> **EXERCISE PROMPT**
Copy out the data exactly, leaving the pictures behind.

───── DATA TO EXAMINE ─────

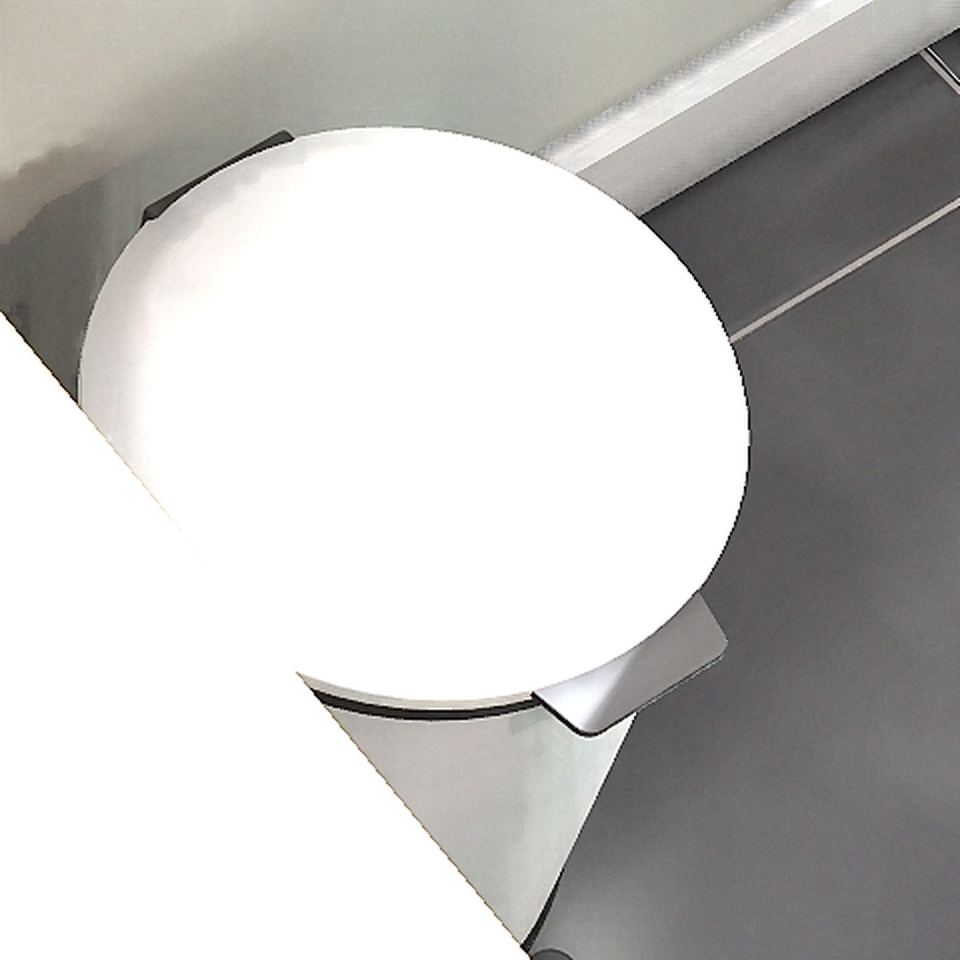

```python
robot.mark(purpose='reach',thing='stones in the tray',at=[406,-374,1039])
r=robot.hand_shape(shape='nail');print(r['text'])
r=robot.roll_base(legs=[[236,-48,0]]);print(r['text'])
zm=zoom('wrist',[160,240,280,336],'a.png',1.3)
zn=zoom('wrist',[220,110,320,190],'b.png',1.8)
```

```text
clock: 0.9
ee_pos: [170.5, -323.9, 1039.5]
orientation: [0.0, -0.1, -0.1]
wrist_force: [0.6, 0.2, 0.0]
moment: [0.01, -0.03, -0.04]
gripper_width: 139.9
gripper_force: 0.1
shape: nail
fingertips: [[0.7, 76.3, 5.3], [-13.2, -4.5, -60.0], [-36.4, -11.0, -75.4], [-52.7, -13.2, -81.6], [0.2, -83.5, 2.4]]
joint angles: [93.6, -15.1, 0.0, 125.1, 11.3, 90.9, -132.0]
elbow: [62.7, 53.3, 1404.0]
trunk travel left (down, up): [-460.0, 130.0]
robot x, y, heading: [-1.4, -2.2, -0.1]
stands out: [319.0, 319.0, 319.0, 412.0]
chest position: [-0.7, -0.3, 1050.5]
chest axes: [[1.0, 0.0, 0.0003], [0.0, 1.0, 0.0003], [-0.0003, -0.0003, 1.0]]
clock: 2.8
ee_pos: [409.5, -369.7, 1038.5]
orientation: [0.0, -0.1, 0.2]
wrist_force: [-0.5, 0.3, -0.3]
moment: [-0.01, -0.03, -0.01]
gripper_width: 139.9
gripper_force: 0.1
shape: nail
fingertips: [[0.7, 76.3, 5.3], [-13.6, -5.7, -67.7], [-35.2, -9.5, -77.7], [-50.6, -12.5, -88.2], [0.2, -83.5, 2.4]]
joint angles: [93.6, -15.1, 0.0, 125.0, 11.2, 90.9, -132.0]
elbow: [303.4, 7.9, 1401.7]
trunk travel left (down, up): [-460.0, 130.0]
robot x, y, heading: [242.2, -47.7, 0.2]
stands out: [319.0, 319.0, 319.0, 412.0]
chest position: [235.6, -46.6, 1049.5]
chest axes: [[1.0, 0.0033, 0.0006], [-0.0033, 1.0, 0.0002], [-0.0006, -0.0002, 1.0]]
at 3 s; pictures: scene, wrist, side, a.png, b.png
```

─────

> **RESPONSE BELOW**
```python
robot.mark(purpose='reach',thing='stones in the tray',at=[406,-374,1039])
r=robot.hand_shape(shape='nail');print(r['text'])
r=robot.roll_base(legs=[[236,-48,0]]);print(r['text'])
zm=zoom('wrist',[160,240,280,336],'a.png',1.3)
zn=zoom('wrist',[220,110,320,190],'b.png',1.8)
```

```text
clock: 0.9
ee_pos: [170.5, -323.9, 1039.5]
orientation: [0.0, -0.1, -0.1]
wrist_force: [0.6, 0.2, 0.0]
moment: [0.01, -0.03, -0.04]
gripper_width: 139.9
gripper_force: 0.1
shape: nail
fingertips: [[0.7, 76.3, 5.3], [-13.2, -4.5, -60.0], [-36.4, -11.0, -75.4], [-52.7, -13.2, -81.6], [0.2, -83.5, 2.4]]
joint angles: [93.6, -15.1, 0.0, 125.1, 11.3, 90.9, -132.0]
elbow: [62.7, 53.3, 1404.0]
trunk travel left (down, up): [-460.0, 130.0]
robot x, y, heading: [-1.4, -2.2, -0.1]
stands out: [319.0, 319.0, 319.0, 412.0]
chest position: [-0.7, -0.3, 1050.5]
chest axes: [[1.0, 0.0, 0.0003], [0.0, 1.0, 0.0003], [-0.0003, -0.0003, 1.0]]
clock: 2.8
ee_pos: [409.5, -369.7, 1038.5]
orientation: [0.0, -0.1, 0.2]
wrist_force: [-0.5, 0.3, -0.3]
moment: [-0.01, -0.03, -0.01]
gripper_width: 139.9
gripper_force: 0.1
shape: nail
fingertips: [[0.7, 76.3, 5.3], [-13.6, -5.7, -67.7], [-35.2, -9.5, -77.7], [-50.6, -12.5, -88.2], [0.2, -83.5, 2.4]]
joint angles: [93.6, -15.1, 0.0, 125.0, 11.2, 90.9, -132.0]
elbow: [303.4, 7.9, 1401.7]
trunk travel left (down, up): [-460.0, 130.0]
robot x, y, heading: [242.2, -47.7, 0.2]
stands out: [319.0, 319.0, 319.0, 412.0]
chest position: [235.6, -46.6, 1049.5]
chest axes: [[1.0, 0.0033, 0.0006], [-0.0033, 1.0, 0.0002], [-0.0006, -0.0002, 1.0]]
at 3 s; pictures: scene, wrist, side, a.png, b.png
```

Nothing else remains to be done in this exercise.